6. Und selbst wenn Neuer immer noch ein Ultra ist – wie ginge dies mit einem Wechsel zum FC Bayern zusammen? Achso. Söldner ist er also auch noch. So wie Herr Gomez? Oder Herr Robben? Oder die Herren Lahm und Schweinsteiger, die ja nur aufgrund der schönen Landschaft und der guten Luft in München geblieben sind.
7. Ist Ultra zu sein, der einzig mögliche Lebensentwurf, wenn man sich für Fußball interessiert? Wie würde es wohl in diesem Land aussehen, wenn nur alle 10 Millionen Bayern-Fans sich ausschließlich mit Fußball, Groundhopping und Ultra-Choreos beschäftigen würden?

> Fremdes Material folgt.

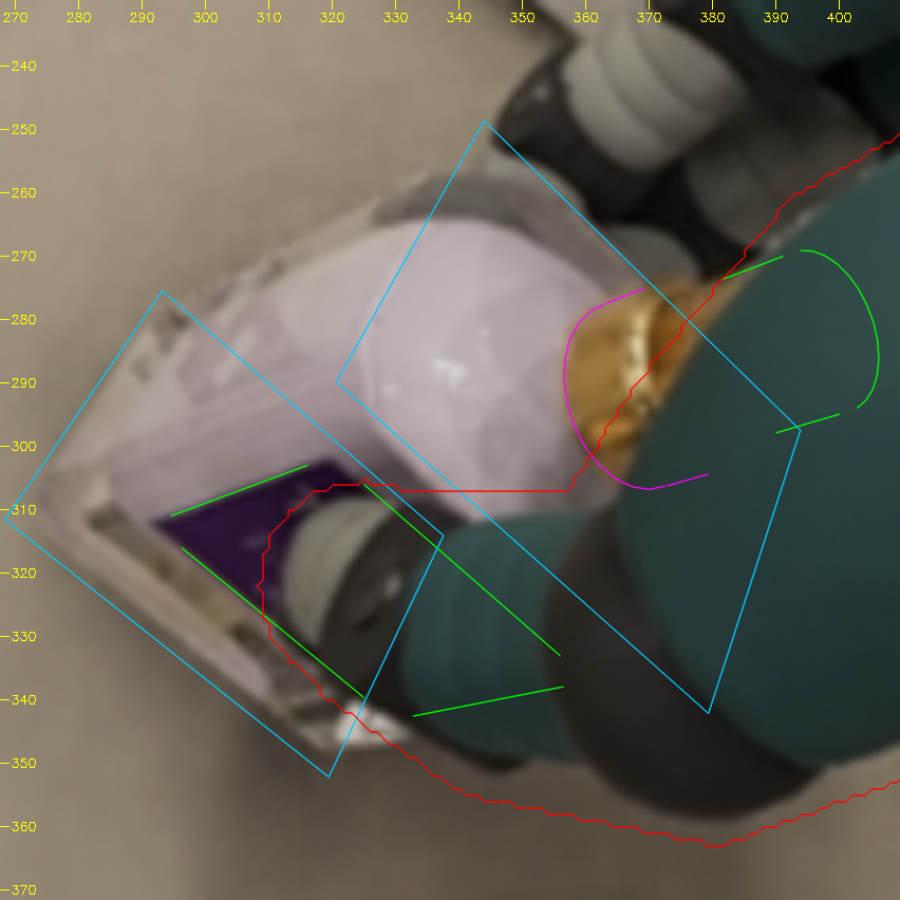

8. Hier finden Sie Platz für Ihre Notizen.
Um das noch einmal klar zum Ausdruck zu bringen: Ich respektiere die Ansichten von ultra-engagierten Fans. Ich war früher selber einer. Wenn man grob obige Maßstäbe anlegt.
Was mich allerdings mehr als stört sind die Alleinvertretungsansprüche, die ich immer und immer wieder aus dieser Ecke zu hören bekomme.
Hier geht es nicht um nicht wollen, sondern einfach oft auch um nicht können (Allesfahrer, Dauerkarte, etc.). Außerhalb der Ultra-Welt hat man für derlei Einschränkungen Verständnis.
Abschließend hoffe ich trotzdem, dass wir alle innerhalb der Bayern-Familie, ob Allesfahrer oder Logenbesitzer und Sky-Abonnent, irgendwann zusammen finden.
Zum Wohle des FC Bayern!
Denn der ist größer – ich muss es noch einmal erwähnen – als alles andere. Selbst wenn einige wenige dies immer noch anders sehen. Schade.